Jesús es expresión divina de amor que comunica. Él siempre dice y pocas veces habla. Su voz sin eco es voz clara, es voz limpia, de timbre distinto. Voz audible, voz sin gritos. Voz amable sin lisonjas. Él es él y no se descubre. Jesús es transparente. Él es la luz. Sin sombras, sin máscaras. Él es Jesús.

Él es la Palabra

Jesús no es voz pasiva como un sustantivo; Jesús es vida, acción, verbo; es el Verbo divino. Jesús es la Palabra hecha letra en carne humana que “habitó entre nosotros” (S. Juan 1:14). Él es Palabra viva porque actúa y actúa como Creador. Jesús es causa y no efecto. “Todas la cosas por él fueron hechas, y sin él nada de lo que ha sido hecho, fue hecho” (vers. 3).

De él, de Jesús, “de la Palabra nace la vida, y la Palabra, que es la vida, es también nuestra luz” (vers. 4; versión Lenguaje Actual). ¡Qué revelador es este misterio de la Persona en la Palabra! La Palabra de Dios no es un conjunto de párrafos, y es más que un libro con letras de tinta; no, la Palabra no radica en los símbolos del lenguaje. La Palabra es ser; es presencia. Hay Persona en la Palabra. La Palabra es una Persona; es Dios mismo. Es Jesús, “él es la imagen del Dios que no podemos ver” (Colosenses 1:15; versión Lenguaje Actual). Es Dios en la Palabra, Dios el Hijo, el Verbo divino.

¡Qué solemne! Saber que Cristo, Dios mismo, es la Palabra que hoy ha llegado hasta nuestros días después de tantas generaciones, y que Jesucristo nos llega íntegro en su Palabra, como “el mismo ayer, y hoy, y por los siglos” (Hebreos 13:8).

Partiendo entonces de que la Palabra (el mensaje) y Jesús (el mensajero) son uno sólo, pasemos a considerar su significado, su importancia, su valor, y un par de principios guiadores para que encontremos al Cristo viviente en su Palabra.

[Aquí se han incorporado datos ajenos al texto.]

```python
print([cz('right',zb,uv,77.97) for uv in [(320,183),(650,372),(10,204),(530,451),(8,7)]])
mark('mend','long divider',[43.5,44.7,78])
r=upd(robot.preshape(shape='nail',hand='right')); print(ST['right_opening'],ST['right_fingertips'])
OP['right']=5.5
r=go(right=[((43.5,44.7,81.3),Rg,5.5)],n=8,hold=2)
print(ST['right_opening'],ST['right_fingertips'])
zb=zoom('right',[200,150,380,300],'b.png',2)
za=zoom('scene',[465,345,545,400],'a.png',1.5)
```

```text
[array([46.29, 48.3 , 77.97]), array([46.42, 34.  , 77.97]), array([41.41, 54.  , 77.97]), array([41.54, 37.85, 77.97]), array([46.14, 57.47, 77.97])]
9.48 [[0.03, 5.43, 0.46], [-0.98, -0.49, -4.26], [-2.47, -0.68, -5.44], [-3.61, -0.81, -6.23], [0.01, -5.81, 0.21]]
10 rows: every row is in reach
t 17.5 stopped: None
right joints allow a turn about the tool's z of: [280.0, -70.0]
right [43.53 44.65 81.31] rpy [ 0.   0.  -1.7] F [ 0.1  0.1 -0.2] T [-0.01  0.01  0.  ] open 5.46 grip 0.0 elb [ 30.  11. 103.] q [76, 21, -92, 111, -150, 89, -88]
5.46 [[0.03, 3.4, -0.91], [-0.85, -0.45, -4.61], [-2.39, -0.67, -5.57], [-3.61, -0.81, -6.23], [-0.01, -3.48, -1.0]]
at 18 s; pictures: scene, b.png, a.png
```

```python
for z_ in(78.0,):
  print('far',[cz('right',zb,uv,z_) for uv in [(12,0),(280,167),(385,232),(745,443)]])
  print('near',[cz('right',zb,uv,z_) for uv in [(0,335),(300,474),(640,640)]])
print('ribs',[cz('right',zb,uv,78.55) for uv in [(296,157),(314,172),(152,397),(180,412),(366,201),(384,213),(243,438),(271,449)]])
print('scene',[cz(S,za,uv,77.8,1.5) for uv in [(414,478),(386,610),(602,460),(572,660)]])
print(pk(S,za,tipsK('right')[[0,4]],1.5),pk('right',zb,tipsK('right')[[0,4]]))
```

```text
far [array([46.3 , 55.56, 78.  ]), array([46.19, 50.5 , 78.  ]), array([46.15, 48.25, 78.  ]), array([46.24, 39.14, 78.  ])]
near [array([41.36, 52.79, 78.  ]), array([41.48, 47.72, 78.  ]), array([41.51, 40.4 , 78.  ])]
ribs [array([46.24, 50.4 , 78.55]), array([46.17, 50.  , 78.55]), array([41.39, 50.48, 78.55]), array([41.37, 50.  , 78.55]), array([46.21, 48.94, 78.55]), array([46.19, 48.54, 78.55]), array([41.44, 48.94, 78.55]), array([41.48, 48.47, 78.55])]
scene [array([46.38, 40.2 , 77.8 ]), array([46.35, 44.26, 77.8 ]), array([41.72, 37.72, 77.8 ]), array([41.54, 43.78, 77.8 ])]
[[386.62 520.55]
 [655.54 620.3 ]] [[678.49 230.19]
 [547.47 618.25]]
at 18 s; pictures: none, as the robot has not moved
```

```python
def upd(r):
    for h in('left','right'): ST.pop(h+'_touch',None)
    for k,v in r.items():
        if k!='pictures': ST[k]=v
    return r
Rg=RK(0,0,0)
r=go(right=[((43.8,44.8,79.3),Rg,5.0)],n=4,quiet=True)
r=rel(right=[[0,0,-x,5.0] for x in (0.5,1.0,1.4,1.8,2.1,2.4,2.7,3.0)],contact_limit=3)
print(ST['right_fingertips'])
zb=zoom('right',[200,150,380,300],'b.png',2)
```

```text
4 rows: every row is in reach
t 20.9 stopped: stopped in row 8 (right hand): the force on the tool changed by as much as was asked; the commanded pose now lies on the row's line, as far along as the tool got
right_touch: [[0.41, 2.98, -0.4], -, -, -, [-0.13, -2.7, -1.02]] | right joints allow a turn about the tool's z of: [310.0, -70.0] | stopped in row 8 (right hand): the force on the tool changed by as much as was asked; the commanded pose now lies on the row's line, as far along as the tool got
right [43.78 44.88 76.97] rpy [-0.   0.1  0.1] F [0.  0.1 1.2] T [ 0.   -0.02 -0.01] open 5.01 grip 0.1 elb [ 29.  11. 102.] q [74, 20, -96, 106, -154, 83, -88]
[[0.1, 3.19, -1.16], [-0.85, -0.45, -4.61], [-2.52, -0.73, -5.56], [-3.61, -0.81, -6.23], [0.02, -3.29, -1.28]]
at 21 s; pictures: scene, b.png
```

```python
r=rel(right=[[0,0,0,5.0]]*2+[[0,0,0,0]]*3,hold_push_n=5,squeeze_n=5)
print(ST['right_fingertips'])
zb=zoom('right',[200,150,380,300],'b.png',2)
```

El significado de la Palabra

Para saber el significado de la Palabra de Dios, enfoquémonos en Cristo, donde algunas veces lo veremos a él solo como la Palabra y otras veces citando la misma Palabra escrita.

La Palabra es camino. Jesús, la Palabra encarnada, se identifica como el camino (S. Juan 14:6). Su Palabra es mapa y camino. Como mapa orienta, y como camino conduce. Y Dios la dejó como el único camino seguro para guiar nuestra existencia. Ya sea en las biografías de hombres y mujeres falibles restaurados por la gracia de su amor, en la vida y enseñanzas de Jesucristo como en las instrucciones directas y específicas, la Palabra es la lámpara que ilumina nuestro “camino” (Salmo 119:105).

Se les llama bienaventurados a quienes “andan en sus caminos” (Salmo 119:3), porque “limpia” la vida (vers. 9), salvaguarda de pecar (vers. 11), “vivifica” el alma abatida sobre las sendas polvorientas del desaliento (vers. 25), y “sustenta” el alma desecha de ansiedad (vers. 28). Y estos son quienes claman a su Autor: “Ordena mis pasos con tu palabra, y ninguna iniquidad se enseñoree de mí” (vers. 133).

La Palabra es verdad. Jesús afirma: “Santifícalos en tu verdad; tu Palabra es la verdad” (S. Juan 17:17). La Palabra no es otro de los viejos documentos de opiniones y sugerencias históricas. Es la verdad absoluta sobre las preguntas esenciales de la existencia humana. Como camino, la Palabra nos conduce en la existencia; como vida, la Palabra inspira la existencia; y como verdad, la Palabra nos llena la existencia.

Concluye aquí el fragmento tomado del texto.